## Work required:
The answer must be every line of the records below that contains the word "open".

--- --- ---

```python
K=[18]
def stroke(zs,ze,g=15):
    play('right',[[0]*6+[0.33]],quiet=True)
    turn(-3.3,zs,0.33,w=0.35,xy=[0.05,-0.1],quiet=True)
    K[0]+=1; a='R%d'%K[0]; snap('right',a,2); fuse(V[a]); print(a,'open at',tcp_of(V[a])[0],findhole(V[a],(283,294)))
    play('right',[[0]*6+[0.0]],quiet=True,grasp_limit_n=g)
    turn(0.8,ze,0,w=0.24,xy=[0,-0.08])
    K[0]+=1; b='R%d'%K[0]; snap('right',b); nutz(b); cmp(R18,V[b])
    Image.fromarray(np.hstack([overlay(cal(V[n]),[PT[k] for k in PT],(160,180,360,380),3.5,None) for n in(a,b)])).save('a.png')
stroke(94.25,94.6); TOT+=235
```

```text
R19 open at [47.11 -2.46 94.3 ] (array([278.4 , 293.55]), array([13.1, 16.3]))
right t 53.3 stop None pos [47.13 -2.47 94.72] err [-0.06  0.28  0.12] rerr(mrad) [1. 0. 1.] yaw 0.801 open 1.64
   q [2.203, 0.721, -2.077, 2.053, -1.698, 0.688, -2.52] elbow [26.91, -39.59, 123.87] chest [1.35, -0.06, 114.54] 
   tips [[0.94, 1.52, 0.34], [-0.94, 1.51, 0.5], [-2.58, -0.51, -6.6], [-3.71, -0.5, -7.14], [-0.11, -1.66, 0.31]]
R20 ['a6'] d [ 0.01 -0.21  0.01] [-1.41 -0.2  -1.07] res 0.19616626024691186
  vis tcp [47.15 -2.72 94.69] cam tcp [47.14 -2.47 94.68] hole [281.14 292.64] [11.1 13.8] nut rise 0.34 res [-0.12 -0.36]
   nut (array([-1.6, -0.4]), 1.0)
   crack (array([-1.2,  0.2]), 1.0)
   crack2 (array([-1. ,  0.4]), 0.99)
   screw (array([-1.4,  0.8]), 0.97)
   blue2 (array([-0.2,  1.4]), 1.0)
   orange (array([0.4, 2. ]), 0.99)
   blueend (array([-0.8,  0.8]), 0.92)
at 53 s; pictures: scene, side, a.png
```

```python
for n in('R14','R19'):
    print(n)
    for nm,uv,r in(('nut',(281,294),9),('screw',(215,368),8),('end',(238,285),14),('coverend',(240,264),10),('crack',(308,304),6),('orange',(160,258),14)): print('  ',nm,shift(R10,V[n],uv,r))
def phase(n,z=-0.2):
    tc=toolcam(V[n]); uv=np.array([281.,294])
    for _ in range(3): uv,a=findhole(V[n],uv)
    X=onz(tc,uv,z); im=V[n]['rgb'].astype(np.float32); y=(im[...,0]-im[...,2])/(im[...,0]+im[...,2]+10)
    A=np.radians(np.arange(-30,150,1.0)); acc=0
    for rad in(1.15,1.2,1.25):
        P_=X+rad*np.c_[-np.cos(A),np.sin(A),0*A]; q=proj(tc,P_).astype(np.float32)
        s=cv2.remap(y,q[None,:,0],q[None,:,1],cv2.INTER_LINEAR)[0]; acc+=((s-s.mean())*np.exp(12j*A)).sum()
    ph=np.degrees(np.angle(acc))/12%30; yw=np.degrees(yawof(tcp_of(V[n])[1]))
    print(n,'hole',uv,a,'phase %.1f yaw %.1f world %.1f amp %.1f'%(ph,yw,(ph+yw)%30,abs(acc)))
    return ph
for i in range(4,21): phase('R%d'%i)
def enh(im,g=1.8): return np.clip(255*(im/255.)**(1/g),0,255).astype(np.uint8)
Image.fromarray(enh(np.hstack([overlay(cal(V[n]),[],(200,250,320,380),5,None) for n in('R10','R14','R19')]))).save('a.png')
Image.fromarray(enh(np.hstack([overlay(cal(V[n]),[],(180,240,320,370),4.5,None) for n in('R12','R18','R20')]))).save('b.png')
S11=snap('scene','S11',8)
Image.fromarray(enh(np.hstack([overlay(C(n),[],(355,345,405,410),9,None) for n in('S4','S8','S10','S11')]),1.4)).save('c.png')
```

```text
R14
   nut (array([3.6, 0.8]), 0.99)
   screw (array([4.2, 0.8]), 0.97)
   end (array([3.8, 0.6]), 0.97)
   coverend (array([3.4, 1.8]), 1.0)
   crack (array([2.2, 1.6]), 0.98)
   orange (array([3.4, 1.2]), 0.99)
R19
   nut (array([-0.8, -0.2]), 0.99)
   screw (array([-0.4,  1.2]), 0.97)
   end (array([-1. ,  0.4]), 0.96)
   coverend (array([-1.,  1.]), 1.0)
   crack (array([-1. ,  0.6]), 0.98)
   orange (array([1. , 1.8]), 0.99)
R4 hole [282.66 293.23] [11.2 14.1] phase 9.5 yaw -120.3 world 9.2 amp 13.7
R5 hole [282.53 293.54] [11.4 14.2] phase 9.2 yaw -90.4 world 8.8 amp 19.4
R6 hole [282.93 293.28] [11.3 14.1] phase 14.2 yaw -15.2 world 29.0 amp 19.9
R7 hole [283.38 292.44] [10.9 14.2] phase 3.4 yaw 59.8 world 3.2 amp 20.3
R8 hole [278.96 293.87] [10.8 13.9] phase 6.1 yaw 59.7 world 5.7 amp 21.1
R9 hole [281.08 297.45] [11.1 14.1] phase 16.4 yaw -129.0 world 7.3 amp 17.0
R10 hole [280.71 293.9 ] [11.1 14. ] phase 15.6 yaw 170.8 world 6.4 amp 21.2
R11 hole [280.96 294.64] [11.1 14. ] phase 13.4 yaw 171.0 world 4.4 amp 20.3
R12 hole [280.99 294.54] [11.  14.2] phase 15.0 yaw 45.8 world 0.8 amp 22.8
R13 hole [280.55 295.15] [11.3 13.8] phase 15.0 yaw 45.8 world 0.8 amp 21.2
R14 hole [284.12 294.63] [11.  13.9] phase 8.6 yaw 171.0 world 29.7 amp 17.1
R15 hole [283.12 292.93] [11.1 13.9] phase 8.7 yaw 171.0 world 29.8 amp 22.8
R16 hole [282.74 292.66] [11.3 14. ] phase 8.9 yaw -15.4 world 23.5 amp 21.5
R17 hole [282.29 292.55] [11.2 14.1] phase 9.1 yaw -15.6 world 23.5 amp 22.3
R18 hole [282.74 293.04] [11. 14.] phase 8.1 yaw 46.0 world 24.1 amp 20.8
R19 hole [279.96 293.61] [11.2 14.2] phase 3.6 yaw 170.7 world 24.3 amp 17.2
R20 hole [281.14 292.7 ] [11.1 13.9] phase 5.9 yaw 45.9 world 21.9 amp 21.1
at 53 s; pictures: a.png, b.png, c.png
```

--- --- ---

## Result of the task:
    K[0]+=1; a='R%d'%K[0]; snap('right',a,2); fuse(V[a]); print(a,'open at',tcp_of(V[a])[0],findhole(V[a],(283,294)))
R19 open at [47.11 -2.46 94.3 ] (array([278.4 , 293.55]), array([13.1, 16.3]))
right t 53.3 stop None pos [47.13 -2.47 94.72] err [-0.06  0.28  0.12] rerr(mrad) [1. 0. 1.] yaw 0.801 open 1.64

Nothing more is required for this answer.